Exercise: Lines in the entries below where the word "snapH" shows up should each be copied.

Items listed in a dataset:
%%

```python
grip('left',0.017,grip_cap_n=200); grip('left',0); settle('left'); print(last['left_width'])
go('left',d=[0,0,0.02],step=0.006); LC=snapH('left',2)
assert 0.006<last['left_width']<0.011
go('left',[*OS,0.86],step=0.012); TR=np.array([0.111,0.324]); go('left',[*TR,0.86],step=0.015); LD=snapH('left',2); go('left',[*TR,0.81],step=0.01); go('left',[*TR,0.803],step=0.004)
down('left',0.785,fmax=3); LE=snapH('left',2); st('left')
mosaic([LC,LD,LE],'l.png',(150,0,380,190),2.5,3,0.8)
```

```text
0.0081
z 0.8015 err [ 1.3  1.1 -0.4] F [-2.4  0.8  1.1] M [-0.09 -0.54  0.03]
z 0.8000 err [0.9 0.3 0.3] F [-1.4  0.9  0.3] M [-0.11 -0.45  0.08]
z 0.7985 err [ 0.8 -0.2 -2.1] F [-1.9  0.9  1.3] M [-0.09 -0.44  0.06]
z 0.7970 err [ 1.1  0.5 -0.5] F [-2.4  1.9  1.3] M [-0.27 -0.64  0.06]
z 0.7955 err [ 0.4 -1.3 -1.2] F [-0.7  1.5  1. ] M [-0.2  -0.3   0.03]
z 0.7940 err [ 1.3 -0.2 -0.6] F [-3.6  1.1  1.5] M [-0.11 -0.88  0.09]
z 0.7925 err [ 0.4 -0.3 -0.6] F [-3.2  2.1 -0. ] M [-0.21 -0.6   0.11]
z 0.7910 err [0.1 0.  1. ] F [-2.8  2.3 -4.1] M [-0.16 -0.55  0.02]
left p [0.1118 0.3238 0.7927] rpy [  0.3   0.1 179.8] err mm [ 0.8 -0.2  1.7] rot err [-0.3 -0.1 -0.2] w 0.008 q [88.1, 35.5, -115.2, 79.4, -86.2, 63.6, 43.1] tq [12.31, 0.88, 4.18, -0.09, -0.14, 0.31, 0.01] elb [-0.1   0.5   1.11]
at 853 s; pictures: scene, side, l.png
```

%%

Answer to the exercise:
go('left',d=[0,0,0.02],step=0.006); LC=snapH('left',2)
go('left',[*OS,0.86],step=0.012); TR=np.array([0.111,0.324]); go('left',[*TR,0.86],step=0.015); LD=snapH('left',2); go('left',[*TR,0.81],step=0.01); go('left',[*TR,0.803],step=0.004)
down('left',0.785,fmax=3); LE=snapH('left',2); st('left')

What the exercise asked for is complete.